Every truck check is guided by a profile. A profile ties together a checklist (the items you inspect), an optional inventory workflow (narcotics and equipment to verify), and the vehicle or vehicles it applies to. Your administrator creates and manages profiles.

How the right profile is matched
When you select a vehicle, the app looks through all profiles and picks the best match. The matching order is based on scope type and priority number:
- Vehicle-specific -- a profile scoped to one particular vehicle. If Engine 4 has its own profile, that profile wins whenever you select Engine 4.
- Category-based -- a profile scoped to a vehicle category, like "Engine" or "Ambulance." Any vehicle in that category picks up this profile if there is no vehicle-specific one.
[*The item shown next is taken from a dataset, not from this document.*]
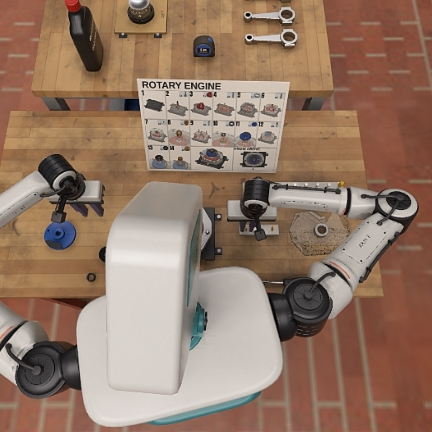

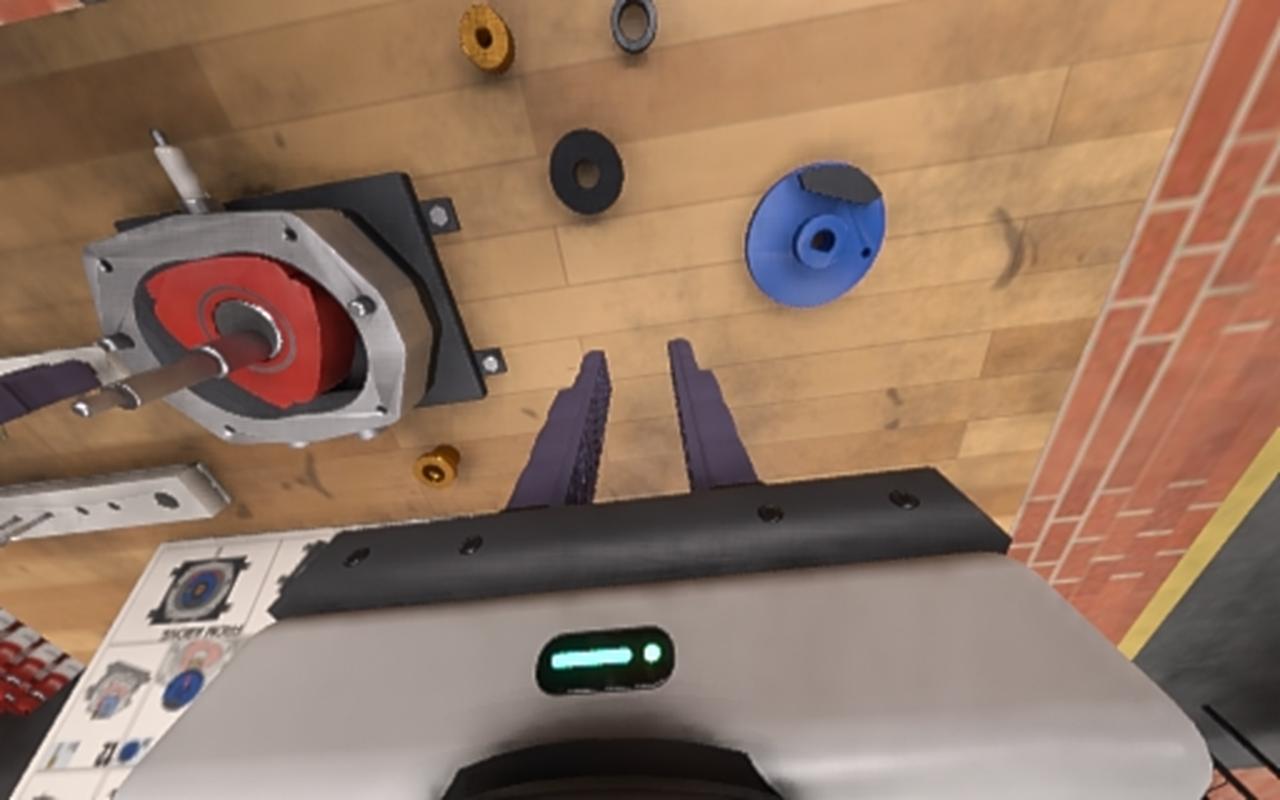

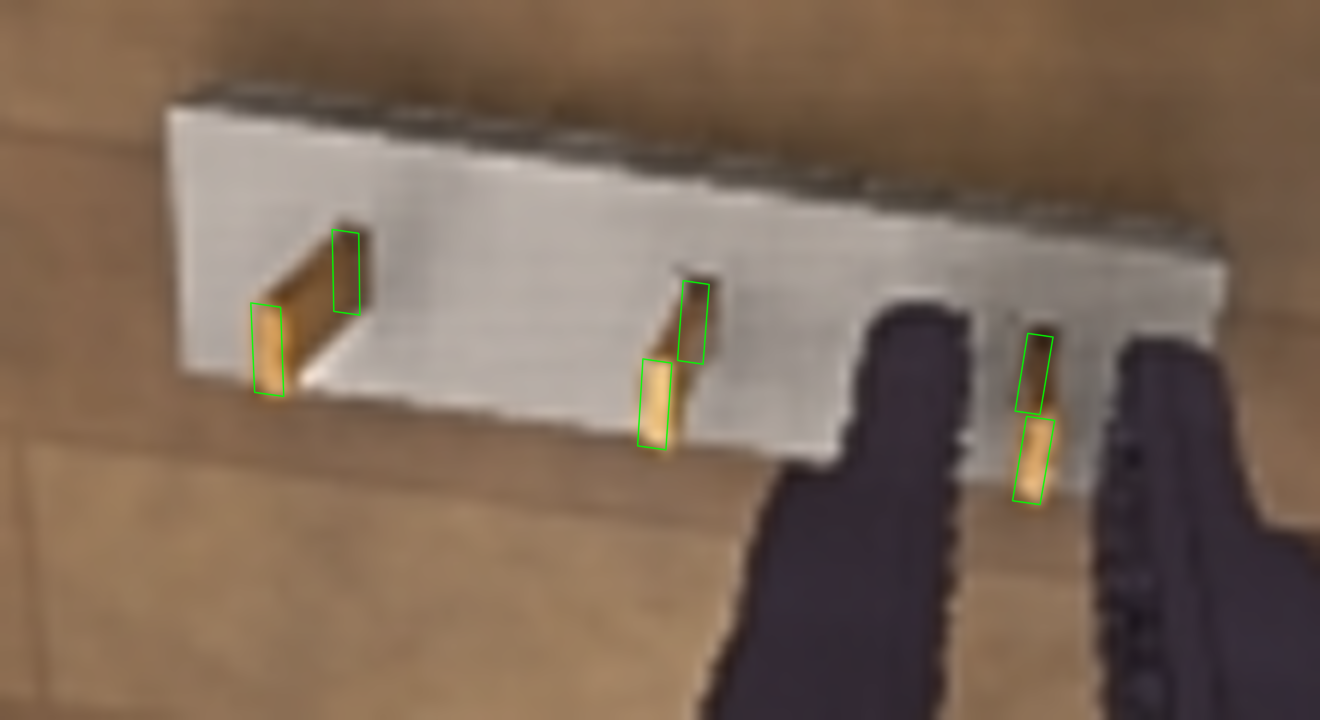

- Fallback -- a catch-all profile that applies to any vehicle that did not match a vehicle-specific or category-based profile.
If two profiles have the same scope type, the one with the lower priority number wins.
What a profile controls
- Which checklist you work through (the sections and items you inspect).
- Which fallback checklist is used if the primary one is unavailable.
- Which inventory location from Drug Tracking is loaded for the narcotics and equipment step.
- Whether crews can override the profile at runtime.
Example
Your agency has three profiles:
- A vehicle-specific profile for Medic 1 that uses the "ALS Ambulance" checklist and links to the Medic 1 drug bag in Drug Tracking.
- A category-based profile for all engines that uses the "Engine Company" checklist with no inventory workflow.
- A fallback profile that uses a basic "General Apparatus" checklist.
When you select Medic 1, you get the ALS Ambulance checklist and the drug bag. When you select Engine 2, you get the Engine Company checklist. When you select the utility truck that does not match any specific profile, you get the General Apparatus checklist.